The Health Secretary announced at the Tory conference that he will lift a cap on the number of medical school places from 6,000 to 7,500 a year but that would only go part of the way to address the NHS staffing crisis, the BMA warned.
Overseas medical staff would still be needed to keep the NHS running, it said.
A quarter of the medical workforce are foreign doctors but £3.3 billion is spent on agency staff per year, including £1.2bn on locums of which many are from overseas, according to the government.

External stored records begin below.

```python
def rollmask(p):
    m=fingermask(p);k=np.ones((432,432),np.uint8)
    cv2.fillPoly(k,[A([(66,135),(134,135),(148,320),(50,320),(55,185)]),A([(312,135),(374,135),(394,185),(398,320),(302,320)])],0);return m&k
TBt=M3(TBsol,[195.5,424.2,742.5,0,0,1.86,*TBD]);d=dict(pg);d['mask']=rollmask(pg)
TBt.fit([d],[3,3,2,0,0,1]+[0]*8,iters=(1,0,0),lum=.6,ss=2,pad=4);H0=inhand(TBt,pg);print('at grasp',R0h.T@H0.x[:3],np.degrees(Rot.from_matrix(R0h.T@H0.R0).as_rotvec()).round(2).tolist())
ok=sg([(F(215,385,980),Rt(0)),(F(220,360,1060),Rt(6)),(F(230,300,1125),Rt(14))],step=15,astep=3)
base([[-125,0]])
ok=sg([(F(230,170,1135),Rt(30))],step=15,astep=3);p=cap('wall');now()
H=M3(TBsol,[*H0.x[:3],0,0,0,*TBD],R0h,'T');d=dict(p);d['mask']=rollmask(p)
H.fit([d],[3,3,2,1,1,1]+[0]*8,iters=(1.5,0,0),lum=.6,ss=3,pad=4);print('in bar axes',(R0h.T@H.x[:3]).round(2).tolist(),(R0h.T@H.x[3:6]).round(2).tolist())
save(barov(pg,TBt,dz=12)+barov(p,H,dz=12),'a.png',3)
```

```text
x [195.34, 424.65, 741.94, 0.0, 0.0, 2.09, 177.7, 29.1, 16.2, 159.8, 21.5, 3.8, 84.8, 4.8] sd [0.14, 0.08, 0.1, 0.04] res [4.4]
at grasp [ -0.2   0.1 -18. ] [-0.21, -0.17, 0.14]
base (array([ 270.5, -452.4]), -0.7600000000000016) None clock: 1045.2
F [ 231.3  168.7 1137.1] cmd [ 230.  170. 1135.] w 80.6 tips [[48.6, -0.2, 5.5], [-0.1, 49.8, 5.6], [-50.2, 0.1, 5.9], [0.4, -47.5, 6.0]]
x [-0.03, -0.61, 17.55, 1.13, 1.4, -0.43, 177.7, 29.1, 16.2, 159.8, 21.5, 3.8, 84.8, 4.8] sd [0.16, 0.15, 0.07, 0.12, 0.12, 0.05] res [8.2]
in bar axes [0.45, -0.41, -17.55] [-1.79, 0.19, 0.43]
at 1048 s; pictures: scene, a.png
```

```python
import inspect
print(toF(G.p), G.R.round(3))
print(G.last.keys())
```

Prime Minister Theresa May said the reforms would lower spending on expensive agency staff and allow more British people to become doctors.
Mr Hunt also announced that all doctors trained on the NHS — at an average cost to taxpayers of £220,000 — will have to work in public healthcare for a minimum of four years after graduating.
BMA council chairman Mark Porter said: “While it is welcome that Hunt finally admits the government has failed to train enough doctors to meet rising demand, this announcement falls far short of what is needed.
“We desperately need more doctors, particularly with the government plans for further seven-day services, but it will take a decade for extra places at medical school to produce more doctors.
“This initiative will not stop the NHS from needing to recruit overseas staff.”
Shadow health secretary Diane Abbott said Mr Hunt’s ideas were an improvement but do not solve any problems on their own when announced against the backdrop of the Tories cutting £22bn from the NHS budget.
She added: “The idea we can be self-sufficient in medical staff is ridiculous.
“An additional 1,500 doctors’ training places only scratches the surface of professionals that are needed to staff our health service. Some of these will drop out and others choose to work abroad.”